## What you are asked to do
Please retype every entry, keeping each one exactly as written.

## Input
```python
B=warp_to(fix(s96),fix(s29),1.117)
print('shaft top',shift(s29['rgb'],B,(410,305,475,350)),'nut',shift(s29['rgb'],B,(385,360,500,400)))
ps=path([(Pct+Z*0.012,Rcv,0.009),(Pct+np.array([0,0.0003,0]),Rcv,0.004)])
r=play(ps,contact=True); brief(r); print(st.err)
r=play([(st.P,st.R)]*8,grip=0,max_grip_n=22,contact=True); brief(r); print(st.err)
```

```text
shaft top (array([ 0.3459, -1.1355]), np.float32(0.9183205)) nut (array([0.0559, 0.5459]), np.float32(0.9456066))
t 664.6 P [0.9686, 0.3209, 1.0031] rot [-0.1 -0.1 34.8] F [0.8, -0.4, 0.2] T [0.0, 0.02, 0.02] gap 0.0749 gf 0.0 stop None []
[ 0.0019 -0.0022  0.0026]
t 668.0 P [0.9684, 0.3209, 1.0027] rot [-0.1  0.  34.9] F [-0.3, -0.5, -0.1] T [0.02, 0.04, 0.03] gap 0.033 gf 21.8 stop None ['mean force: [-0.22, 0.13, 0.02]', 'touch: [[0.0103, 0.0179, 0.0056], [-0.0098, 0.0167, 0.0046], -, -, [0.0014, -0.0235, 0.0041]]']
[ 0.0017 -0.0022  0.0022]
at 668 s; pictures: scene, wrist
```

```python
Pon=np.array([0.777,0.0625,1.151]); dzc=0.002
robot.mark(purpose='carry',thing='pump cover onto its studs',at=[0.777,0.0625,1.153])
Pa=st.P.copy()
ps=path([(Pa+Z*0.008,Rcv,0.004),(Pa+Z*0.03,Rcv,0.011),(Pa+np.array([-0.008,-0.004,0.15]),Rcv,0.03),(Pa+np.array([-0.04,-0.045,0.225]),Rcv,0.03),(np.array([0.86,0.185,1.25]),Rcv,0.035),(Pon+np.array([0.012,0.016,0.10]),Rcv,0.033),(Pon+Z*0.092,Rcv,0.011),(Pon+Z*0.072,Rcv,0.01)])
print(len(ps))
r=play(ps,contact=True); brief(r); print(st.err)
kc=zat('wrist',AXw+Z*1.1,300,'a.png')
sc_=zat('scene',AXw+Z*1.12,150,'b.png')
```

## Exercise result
```python
B=warp_to(fix(s96),fix(s29),1.117)
print('shaft top',shift(s29['rgb'],B,(410,305,475,350)),'nut',shift(s29['rgb'],B,(385,360,500,400)))
ps=path([(Pct+Z*0.012,Rcv,0.009),(Pct+np.array([0,0.0003,0]),Rcv,0.004)])
r=play(ps,contact=True); brief(r); print(st.err)
r=play([(st.P,st.R)]*8,grip=0,max_grip_n=22,contact=True); brief(r); print(st.err)
```

```text
shaft top (array([ 0.3459, -1.1355]), np.float32(0.9183205)) nut (array([0.0559, 0.5459]), np.float32(0.9456066))
t 664.6 P [0.9686, 0.3209, 1.0031] rot [-0.1 -0.1 34.8] F [0.8, -0.4, 0.2] T [0.0, 0.02, 0.02] gap 0.0749 gf 0.0 stop None []
[ 0.0019 -0.0022  0.0026]
t 668.0 P [0.9684, 0.3209, 1.0027] rot [-0.1  0.  34.9] F [-0.3, -0.5, -0.1] T [0.02, 0.04, 0.03] gap 0.033 gf 21.8 stop None ['mean force: [-0.22, 0.13, 0.02]', 'touch: [[0.0103, 0.0179, 0.0056], [-0.0098, 0.0167, 0.0046], -, -, [0.0014, -0.0235, 0.0041]]']
[ 0.0017 -0.0022  0.0022]
at 668 s; pictures: scene, wrist
```

```python
Pon=np.array([0.777,0.0625,1.151]); dzc=0.002
robot.mark(purpose='carry',thing='pump cover onto its studs',at=[0.777,0.0625,1.153])
Pa=st.P.copy()
ps=path([(Pa+Z*0.008,Rcv,0.004),(Pa+Z*0.03,Rcv,0.011),(Pa+np.array([-0.008,-0.004,0.15]),Rcv,0.03),(Pa+np.array([-0.04,-0.045,0.225]),Rcv,0.03),(np.array([0.86,0.185,1.25]),Rcv,0.035),(Pon+np.array([0.012,0.016,0.10]),Rcv,0.033),(Pon+Z*0.092,Rcv,0.011),(Pon+Z*0.072,Rcv,0.01)])
print(len(ps))
r=play(ps,contact=True); brief(r); print(st.err)
kc=zat('wrist',AXw+Z*1.1,300,'a.png')
sc_=zat('scene',AXw+Z*1.12,150,'b.png')
```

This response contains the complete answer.